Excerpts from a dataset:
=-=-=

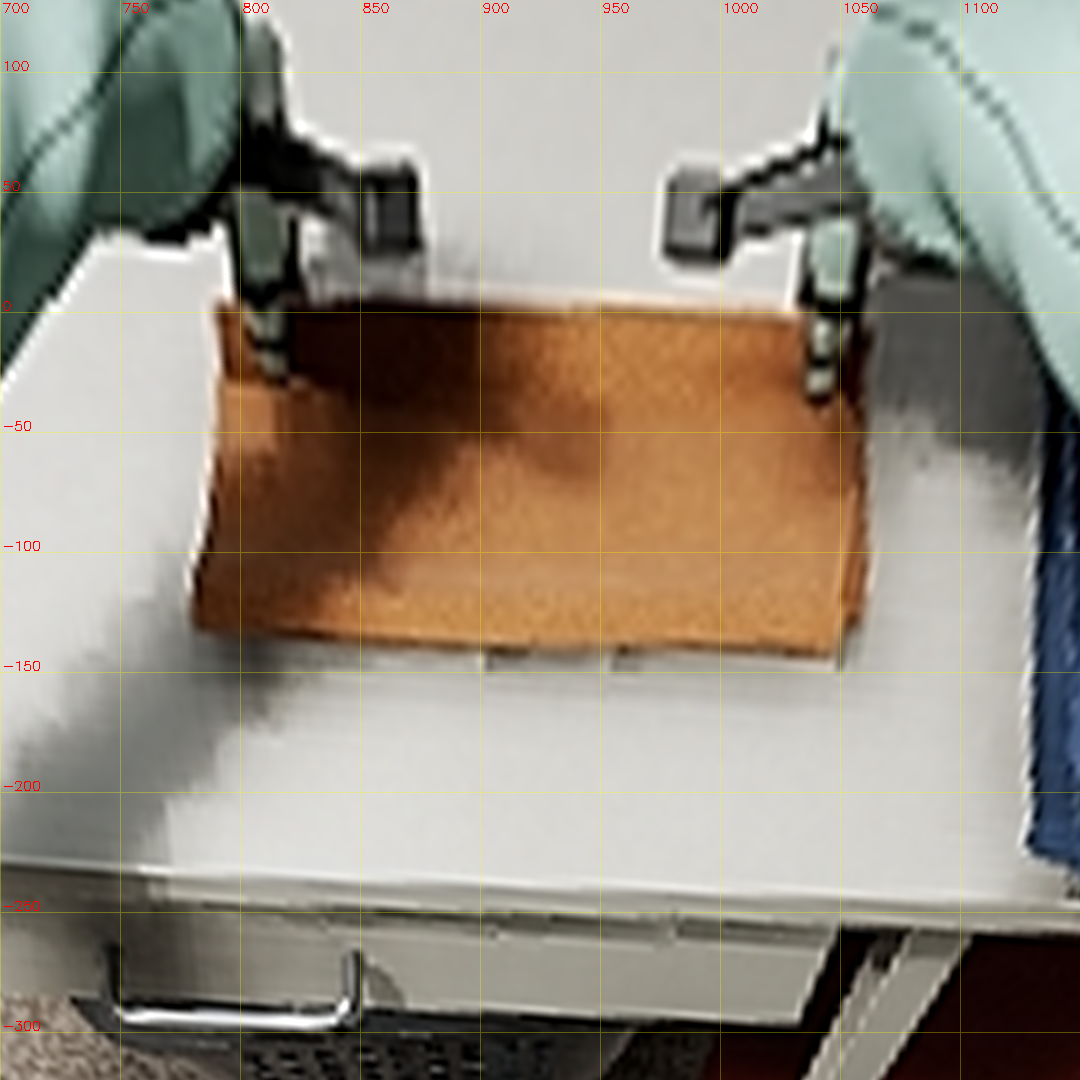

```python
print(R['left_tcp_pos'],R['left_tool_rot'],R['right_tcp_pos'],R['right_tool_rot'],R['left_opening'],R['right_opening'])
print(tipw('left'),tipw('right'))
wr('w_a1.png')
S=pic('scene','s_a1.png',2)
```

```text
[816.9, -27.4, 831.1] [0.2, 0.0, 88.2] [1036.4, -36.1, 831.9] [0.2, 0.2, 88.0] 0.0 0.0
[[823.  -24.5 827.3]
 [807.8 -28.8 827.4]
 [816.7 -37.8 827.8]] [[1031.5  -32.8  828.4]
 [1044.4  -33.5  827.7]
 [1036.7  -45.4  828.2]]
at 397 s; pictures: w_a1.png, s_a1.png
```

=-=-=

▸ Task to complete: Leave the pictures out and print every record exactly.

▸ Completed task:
```python
print(R['left_tcp_pos'],R['left_tool_rot'],R['right_tcp_pos'],R['right_tool_rot'],R['left_opening'],R['right_opening'])
print(tipw('left'),tipw('right'))
wr('w_a1.png')
S=pic('scene','s_a1.png',2)
```

```text
[816.9, -27.4, 831.1] [0.2, 0.0, 88.2] [1036.4, -36.1, 831.9] [0.2, 0.2, 88.0] 0.0 0.0
[[823.  -24.5 827.3]
 [807.8 -28.8 827.4]
 [816.7 -37.8 827.8]] [[1031.5  -32.8  828.4]
 [1044.4  -33.5  827.7]
 [1036.7  -45.4  828.2]]
at 397 s; pictures: w_a1.png, s_a1.png
```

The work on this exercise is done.